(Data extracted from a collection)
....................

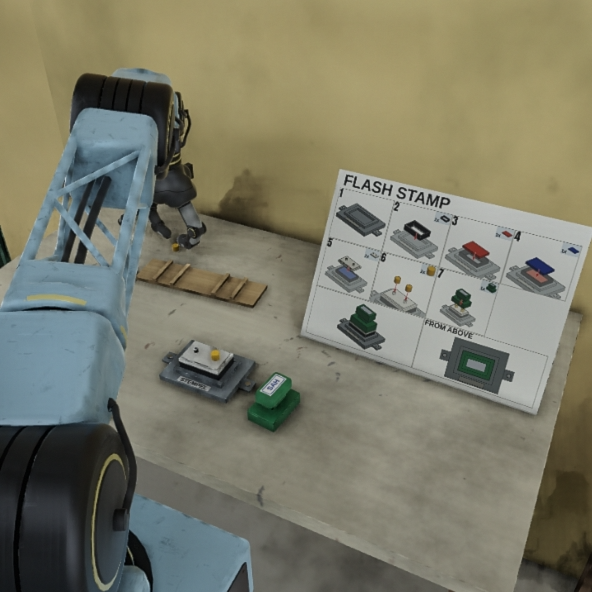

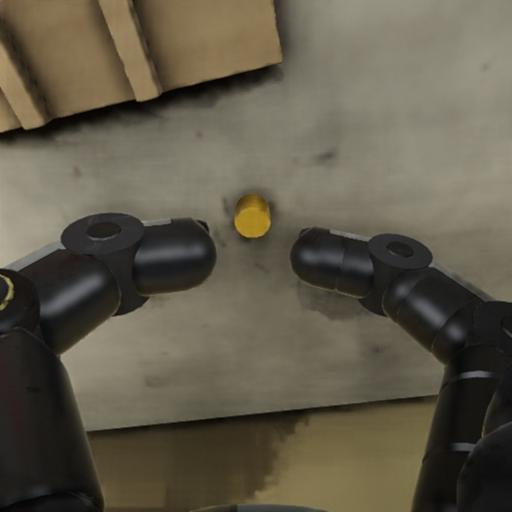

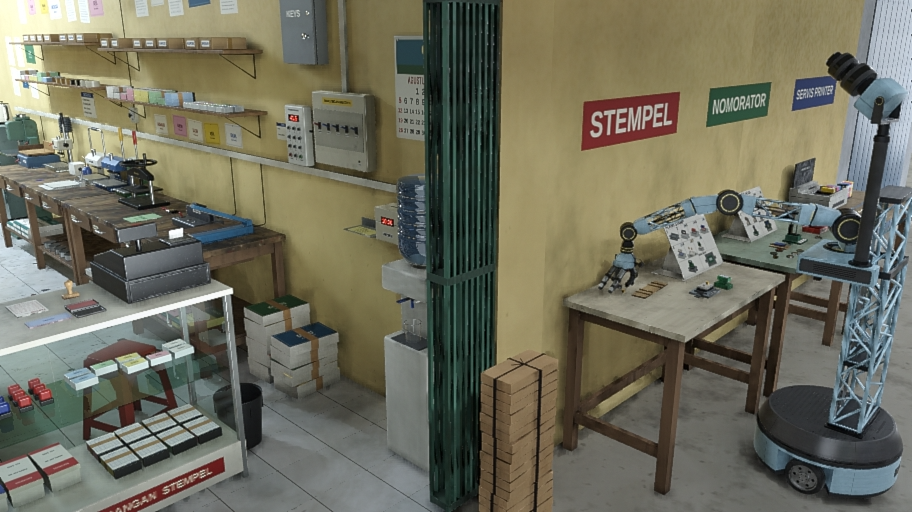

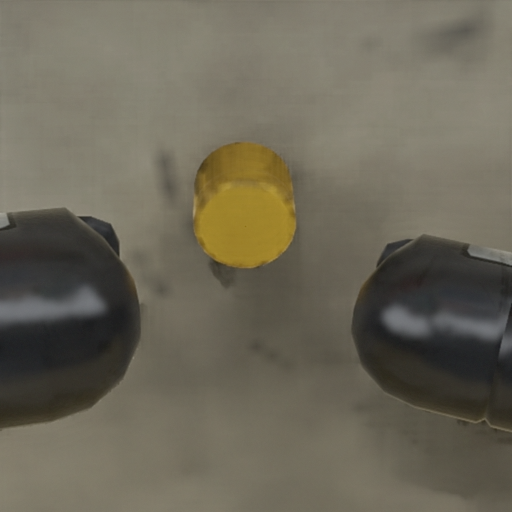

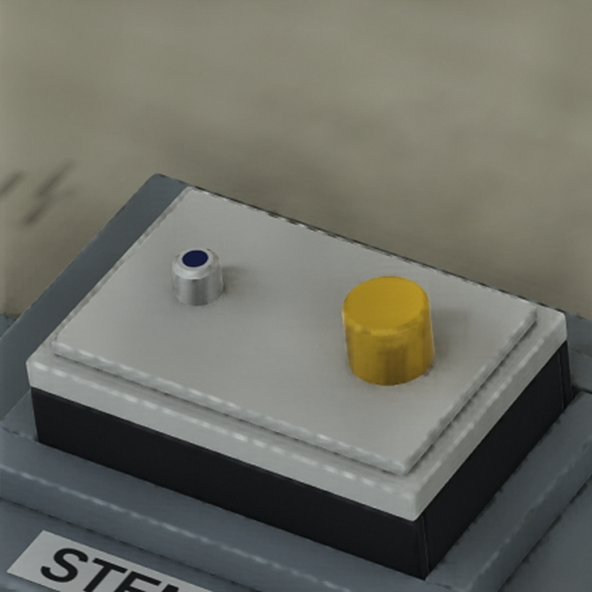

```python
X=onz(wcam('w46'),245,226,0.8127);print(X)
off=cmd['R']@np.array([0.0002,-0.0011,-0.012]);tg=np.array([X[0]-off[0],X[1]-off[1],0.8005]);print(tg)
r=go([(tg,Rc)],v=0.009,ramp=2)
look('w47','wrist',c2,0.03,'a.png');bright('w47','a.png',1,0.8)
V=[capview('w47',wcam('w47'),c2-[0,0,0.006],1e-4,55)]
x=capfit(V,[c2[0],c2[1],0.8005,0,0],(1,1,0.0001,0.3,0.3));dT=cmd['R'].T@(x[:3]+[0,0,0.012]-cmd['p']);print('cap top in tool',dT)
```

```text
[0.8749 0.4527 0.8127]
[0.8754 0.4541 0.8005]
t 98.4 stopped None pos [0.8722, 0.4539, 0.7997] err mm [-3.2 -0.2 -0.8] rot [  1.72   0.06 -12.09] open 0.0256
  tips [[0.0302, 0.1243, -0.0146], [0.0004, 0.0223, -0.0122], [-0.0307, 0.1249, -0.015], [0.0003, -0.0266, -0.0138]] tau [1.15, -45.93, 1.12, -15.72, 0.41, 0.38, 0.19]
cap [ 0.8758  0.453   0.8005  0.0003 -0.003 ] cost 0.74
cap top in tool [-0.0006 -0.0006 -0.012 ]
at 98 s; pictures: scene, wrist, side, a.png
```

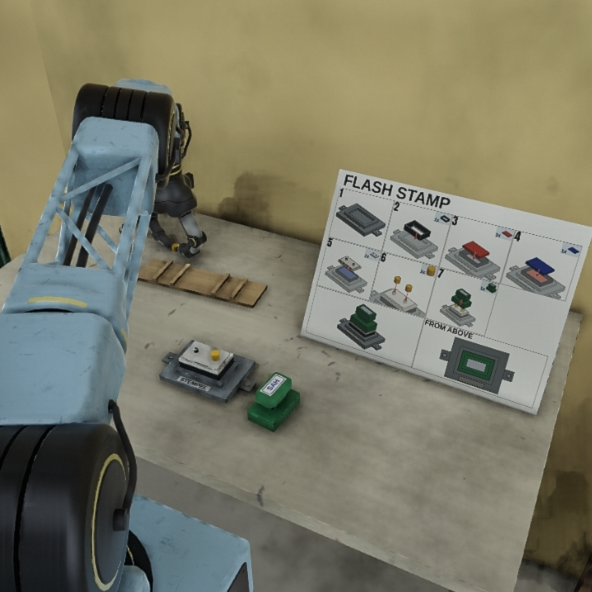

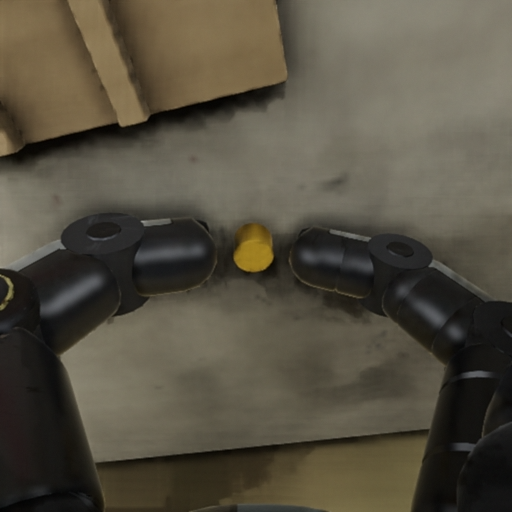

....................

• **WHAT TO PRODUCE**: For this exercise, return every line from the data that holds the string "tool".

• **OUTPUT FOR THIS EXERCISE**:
x=capfit(V,[c2[0],c2[1],0.8005,0,0],(1,1,0.0001,0.3,0.3));dT=cmd['R'].T@(x[:3]+[0,0,0.012]-cmd['p']);print('cap top in tool',dT)
cap top in tool [-0.0006 -0.0006 -0.012 ]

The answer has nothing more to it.